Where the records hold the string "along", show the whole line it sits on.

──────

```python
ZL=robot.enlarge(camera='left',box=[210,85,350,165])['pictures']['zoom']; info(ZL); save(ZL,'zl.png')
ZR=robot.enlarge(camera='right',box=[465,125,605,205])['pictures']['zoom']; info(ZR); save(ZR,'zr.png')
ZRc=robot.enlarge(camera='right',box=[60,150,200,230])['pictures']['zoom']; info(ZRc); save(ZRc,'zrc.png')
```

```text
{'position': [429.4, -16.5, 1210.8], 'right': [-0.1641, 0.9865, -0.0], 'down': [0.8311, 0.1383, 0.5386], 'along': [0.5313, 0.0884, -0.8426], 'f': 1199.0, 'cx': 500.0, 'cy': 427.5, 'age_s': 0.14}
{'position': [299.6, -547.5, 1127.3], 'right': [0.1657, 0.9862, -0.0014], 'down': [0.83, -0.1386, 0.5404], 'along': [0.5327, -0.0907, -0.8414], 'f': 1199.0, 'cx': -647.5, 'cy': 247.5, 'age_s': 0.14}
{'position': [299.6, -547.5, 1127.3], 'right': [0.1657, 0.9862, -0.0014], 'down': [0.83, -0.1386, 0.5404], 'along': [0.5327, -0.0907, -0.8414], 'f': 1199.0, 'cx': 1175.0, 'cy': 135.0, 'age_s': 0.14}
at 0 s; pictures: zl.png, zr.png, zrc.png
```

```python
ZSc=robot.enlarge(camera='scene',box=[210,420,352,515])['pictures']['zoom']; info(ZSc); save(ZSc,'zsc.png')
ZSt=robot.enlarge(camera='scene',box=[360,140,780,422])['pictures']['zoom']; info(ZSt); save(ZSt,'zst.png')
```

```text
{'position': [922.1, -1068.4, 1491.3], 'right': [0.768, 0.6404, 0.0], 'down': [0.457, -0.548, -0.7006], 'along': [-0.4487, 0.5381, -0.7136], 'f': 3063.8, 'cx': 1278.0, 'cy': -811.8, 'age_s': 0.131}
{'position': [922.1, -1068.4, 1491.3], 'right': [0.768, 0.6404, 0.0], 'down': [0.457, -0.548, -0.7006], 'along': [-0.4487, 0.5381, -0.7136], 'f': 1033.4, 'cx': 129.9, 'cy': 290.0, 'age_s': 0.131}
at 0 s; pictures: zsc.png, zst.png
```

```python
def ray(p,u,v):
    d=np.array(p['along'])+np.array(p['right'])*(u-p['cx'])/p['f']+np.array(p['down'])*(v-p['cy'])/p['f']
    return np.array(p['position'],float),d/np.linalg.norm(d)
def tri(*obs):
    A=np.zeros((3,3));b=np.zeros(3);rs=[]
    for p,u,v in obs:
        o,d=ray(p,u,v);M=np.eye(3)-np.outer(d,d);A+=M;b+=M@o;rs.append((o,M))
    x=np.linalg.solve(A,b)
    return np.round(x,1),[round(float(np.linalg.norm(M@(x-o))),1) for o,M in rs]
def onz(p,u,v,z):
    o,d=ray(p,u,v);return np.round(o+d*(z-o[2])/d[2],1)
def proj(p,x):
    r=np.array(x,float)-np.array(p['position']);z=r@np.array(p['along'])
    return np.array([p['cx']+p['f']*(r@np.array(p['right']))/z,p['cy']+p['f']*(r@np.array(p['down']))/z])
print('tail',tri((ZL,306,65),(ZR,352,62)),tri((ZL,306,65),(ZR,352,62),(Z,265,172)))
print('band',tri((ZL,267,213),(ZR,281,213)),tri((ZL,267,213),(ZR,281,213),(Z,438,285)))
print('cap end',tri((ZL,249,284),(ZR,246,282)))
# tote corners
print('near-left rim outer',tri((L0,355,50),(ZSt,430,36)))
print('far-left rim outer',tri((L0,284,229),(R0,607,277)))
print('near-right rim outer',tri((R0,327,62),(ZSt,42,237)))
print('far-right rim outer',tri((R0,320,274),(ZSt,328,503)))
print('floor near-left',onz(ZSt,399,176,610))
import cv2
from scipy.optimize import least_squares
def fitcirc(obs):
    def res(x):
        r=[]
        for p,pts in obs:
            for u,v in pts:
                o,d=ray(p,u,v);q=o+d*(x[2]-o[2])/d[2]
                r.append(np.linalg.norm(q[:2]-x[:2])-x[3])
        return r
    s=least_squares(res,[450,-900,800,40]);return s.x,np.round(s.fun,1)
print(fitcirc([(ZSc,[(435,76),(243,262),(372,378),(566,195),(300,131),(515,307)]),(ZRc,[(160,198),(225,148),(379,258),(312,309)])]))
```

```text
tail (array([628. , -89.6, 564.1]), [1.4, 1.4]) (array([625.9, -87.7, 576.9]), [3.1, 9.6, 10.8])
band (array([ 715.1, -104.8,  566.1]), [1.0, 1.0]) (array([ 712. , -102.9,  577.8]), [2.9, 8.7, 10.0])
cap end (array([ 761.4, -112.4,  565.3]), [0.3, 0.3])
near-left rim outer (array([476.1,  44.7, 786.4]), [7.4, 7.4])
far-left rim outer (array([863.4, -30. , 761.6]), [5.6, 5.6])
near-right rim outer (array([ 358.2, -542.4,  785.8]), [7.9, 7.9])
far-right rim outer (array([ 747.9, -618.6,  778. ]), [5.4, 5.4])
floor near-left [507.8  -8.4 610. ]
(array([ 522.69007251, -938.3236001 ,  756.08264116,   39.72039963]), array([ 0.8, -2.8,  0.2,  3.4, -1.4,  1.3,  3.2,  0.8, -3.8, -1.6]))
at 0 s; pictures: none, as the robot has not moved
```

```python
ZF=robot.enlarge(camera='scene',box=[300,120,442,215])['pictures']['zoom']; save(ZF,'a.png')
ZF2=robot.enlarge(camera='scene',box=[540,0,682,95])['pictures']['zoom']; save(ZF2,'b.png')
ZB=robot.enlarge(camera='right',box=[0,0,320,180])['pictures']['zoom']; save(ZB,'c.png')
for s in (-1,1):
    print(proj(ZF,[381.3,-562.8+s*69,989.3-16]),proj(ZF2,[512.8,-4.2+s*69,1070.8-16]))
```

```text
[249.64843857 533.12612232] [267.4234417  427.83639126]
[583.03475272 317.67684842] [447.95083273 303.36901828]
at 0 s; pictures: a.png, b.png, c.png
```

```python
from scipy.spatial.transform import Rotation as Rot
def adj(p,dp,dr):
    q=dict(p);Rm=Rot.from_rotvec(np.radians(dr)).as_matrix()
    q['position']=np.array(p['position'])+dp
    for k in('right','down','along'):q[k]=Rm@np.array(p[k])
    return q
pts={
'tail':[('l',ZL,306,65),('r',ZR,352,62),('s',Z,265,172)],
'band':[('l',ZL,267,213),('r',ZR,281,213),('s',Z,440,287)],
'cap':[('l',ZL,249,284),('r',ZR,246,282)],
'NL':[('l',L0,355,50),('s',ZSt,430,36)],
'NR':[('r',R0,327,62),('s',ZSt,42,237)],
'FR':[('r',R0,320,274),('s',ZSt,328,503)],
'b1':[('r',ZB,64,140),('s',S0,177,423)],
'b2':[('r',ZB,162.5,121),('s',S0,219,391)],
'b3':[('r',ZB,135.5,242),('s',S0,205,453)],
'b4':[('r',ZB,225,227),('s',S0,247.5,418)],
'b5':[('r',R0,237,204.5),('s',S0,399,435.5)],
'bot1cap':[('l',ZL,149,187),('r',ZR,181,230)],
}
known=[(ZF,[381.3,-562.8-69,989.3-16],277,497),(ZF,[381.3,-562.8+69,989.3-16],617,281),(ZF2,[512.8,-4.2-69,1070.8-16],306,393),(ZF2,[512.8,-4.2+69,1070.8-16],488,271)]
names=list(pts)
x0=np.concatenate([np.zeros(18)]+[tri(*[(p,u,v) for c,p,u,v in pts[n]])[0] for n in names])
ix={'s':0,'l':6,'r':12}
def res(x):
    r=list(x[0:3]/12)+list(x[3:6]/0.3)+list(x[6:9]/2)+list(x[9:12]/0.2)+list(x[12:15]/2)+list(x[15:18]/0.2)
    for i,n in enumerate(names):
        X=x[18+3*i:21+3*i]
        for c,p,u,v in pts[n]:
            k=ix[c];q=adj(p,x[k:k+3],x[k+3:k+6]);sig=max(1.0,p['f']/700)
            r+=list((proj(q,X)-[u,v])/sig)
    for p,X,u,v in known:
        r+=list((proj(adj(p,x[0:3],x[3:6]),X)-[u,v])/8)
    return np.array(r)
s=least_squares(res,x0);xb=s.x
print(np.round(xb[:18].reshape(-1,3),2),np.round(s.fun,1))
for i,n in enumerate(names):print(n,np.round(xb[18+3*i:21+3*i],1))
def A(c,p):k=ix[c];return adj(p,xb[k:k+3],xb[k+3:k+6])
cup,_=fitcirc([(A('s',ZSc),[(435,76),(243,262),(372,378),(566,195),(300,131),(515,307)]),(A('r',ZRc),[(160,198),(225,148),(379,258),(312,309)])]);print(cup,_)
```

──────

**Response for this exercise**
{'position': [429.4, -16.5, 1210.8], 'right': [-0.1641, 0.9865, -0.0], 'down': [0.8311, 0.1383, 0.5386], 'along': [0.5313, 0.0884, -0.8426], 'f': 1199.0, 'cx': 500.0, 'cy': 427.5, 'age_s': 0.14}
{'position': [299.6, -547.5, 1127.3], 'right': [0.1657, 0.9862, -0.0014], 'down': [0.83, -0.1386, 0.5404], 'along': [0.5327, -0.0907, -0.8414], 'f': 1199.0, 'cx': -647.5, 'cy': 247.5, 'age_s': 0.14}
{'position': [299.6, -547.5, 1127.3], 'right': [0.1657, 0.9862, -0.0014], 'down': [0.83, -0.1386, 0.5404], 'along': [0.5327, -0.0907, -0.8414], 'f': 1199.0, 'cx': 1175.0, 'cy': 135.0, 'age_s': 0.14}
{'position': [922.1, -1068.4, 1491.3], 'right': [0.768, 0.6404, 0.0], 'down': [0.457, -0.548, -0.7006], 'along': [-0.4487, 0.5381, -0.7136], 'f': 3063.8, 'cx': 1278.0, 'cy': -811.8, 'age_s': 0.131}
{'position': [922.1, -1068.4, 1491.3], 'right': [0.768, 0.6404, 0.0], 'down': [0.457, -0.548, -0.7006], 'along': [-0.4487, 0.5381, -0.7136], 'f': 1033.4, 'cx': 129.9, 'cy': 290.0, 'age_s': 0.131}
    d=np.array(p['along'])+np.array(p['right'])*(u-p['cx'])/p['f']+np.array(p['down'])*(v-p['cy'])/p['f']
    r=np.array(x,float)-np.array(p['position']);z=r@np.array(p['along'])
    for k in('right','down','along'):q[k]=Rm@np.array(p[k])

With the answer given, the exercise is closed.